Port-au-Prince, 1er septembre 2026 — La situation sécuritaire continue de fragiliser les activités économiques à Port-au-Prince. Ce mardi, le Collectif des citoyens du secteur informel et des petites entreprises a organisé une marche pacifique afin d’alerter les autorités sur les difficultés rencontrées par les petits commerçants.

La mobilisation a débuté à Boudon avant de se diriger vers la Villa d’Accueil, à Delmas 60. Des commerçants qui exerçaient auparavant leurs activités au Champs-de-Mars ont notamment participé à la manifestation.

À travers cette marche, les participants demandent au Premier ministre Alix Didier Fils-Aimé et à son gouvernement de prendre des dispositions concrètes pour renforcer la sécurité et permettre la reprise des activités économiques.

Des activités paralysées par l’insécurité

Pour plusieurs commerçants présents à la mobilisation, la situation est devenue particulièrement difficile. Certains expliquent être dans l’incapacité de travailler normalement au Champs-de-Mars depuis près de deux ans, en raison des tirs et des violences attribués aux groupes armés.

La paralysie de leurs activités affecte directement leurs revenus et leur capacité à répondre aux besoins quotidiens de leurs familles.
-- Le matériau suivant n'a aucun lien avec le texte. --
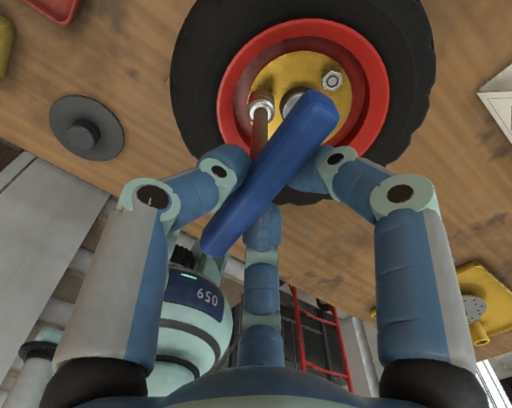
À l’approche de la rentrée scolaire, prévue le 7 septembre, leurs inquiétudes se sont davantage accentuées.

Le collectif réclame également la réouverture et la sécurisation des principaux axes routiers du pays. Selon les manifestants, la circulation sur ces routes est indispensable à la reprise du commerce et à la relance de leurs activités.
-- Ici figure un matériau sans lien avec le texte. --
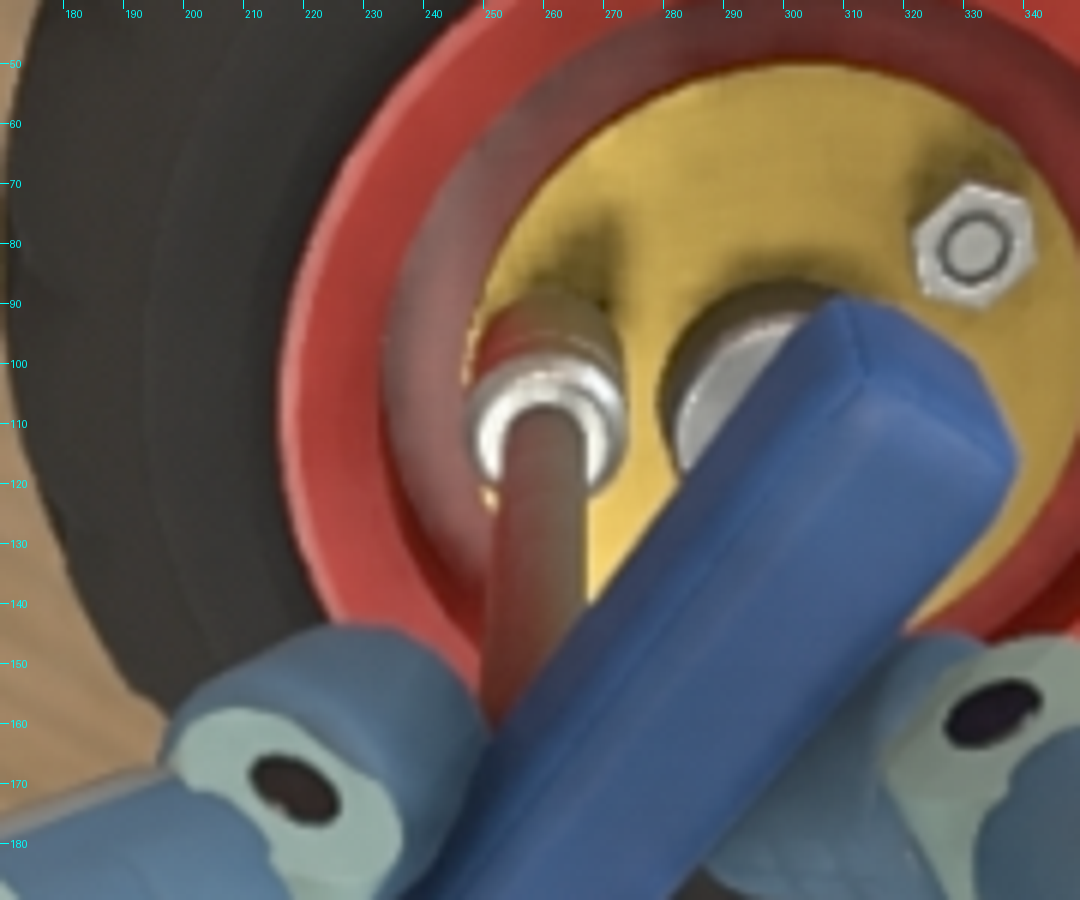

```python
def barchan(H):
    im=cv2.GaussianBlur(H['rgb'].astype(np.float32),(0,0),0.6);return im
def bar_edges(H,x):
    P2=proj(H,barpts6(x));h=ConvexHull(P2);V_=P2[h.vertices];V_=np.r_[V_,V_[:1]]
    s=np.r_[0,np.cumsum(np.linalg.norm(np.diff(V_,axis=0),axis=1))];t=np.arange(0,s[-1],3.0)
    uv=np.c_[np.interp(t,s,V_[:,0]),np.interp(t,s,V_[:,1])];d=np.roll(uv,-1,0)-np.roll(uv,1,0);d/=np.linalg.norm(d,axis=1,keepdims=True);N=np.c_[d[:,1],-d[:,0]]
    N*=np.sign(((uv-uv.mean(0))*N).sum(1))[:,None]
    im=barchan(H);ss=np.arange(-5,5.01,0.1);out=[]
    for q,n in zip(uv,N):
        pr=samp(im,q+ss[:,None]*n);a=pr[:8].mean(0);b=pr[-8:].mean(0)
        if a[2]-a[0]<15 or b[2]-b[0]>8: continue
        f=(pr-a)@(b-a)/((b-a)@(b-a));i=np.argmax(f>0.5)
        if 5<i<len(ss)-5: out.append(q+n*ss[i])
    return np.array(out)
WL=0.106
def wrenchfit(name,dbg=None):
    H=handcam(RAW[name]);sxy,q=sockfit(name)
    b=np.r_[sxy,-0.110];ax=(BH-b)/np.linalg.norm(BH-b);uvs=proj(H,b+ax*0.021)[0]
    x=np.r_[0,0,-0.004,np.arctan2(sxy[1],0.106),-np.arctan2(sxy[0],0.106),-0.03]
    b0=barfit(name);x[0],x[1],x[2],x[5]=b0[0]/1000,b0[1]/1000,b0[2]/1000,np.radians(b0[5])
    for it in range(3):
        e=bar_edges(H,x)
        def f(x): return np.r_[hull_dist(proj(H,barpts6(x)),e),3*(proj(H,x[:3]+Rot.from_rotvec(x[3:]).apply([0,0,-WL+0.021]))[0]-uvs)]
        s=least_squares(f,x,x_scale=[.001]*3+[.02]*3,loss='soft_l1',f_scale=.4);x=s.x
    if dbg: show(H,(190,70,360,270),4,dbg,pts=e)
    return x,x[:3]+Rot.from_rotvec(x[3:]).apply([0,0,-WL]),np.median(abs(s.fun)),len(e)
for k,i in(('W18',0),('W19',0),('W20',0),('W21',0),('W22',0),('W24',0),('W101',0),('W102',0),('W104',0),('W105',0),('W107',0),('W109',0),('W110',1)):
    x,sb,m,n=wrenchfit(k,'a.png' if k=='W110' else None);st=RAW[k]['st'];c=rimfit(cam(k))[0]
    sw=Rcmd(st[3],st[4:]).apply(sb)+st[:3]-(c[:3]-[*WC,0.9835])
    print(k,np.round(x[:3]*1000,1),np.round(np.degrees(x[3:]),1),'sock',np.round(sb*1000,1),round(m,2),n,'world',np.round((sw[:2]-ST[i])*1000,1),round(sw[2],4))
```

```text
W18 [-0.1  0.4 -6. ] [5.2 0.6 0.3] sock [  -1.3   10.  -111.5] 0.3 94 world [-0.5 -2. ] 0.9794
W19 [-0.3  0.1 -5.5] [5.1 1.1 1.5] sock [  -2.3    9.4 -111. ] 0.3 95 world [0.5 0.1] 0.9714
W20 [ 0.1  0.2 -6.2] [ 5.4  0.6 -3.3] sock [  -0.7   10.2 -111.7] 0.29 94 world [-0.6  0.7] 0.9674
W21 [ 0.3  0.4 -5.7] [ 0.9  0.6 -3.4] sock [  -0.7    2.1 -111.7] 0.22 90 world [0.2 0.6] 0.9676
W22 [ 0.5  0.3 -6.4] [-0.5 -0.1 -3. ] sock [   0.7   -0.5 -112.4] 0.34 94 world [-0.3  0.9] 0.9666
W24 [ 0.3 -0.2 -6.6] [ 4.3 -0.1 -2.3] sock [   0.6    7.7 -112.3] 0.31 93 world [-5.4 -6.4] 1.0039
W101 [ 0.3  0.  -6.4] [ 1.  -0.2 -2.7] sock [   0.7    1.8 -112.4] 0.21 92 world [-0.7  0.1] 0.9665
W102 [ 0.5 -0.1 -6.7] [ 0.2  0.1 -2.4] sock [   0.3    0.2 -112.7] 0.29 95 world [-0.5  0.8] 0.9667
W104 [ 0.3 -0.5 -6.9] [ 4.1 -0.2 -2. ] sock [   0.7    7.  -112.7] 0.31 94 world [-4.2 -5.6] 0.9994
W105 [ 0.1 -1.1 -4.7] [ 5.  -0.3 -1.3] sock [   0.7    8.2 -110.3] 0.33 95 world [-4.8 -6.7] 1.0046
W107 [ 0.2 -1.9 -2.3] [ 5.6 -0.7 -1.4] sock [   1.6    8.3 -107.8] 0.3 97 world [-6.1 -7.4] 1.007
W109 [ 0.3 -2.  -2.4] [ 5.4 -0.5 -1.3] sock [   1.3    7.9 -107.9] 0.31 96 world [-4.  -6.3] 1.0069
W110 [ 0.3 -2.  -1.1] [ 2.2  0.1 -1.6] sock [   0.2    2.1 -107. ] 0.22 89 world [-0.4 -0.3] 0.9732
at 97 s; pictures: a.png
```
Une aide financière réclamée pour la rentrée

Au-delà des revendications liées à la sécurité, les commerçants demandent un soutien financier de l’État. Ils sollicitent une aide d’au moins 100 000 gourdes pour pouvoir acheter les fournitures scolaires de leurs enfants.

Les organisateurs indiquent qu’il s’agit de leur sixième mobilisation consacrée à la question de la sécurité. Ils estiment que leurs conditions économiques ne leur permettent plus d’assumer convenablement les dépenses liées à la rentrée scolaire.

Les manifestants préviennent qu’en l’absence d’une réponse du Premier ministre, une nouvelle mobilisation pourrait être organisée le 7 septembre, cette fois avec leurs enfants. Ils menacent également de bloquer les abords de la Villa d’Accueil.

À travers cette démarche, le Collectif demande donc au gouvernement d’apporter une réponse rapide à leurs revendications, notamment en matière de sécurité, de réouverture des grands axes routiers et d’accompagnement des petits commerçants affectés par la crise.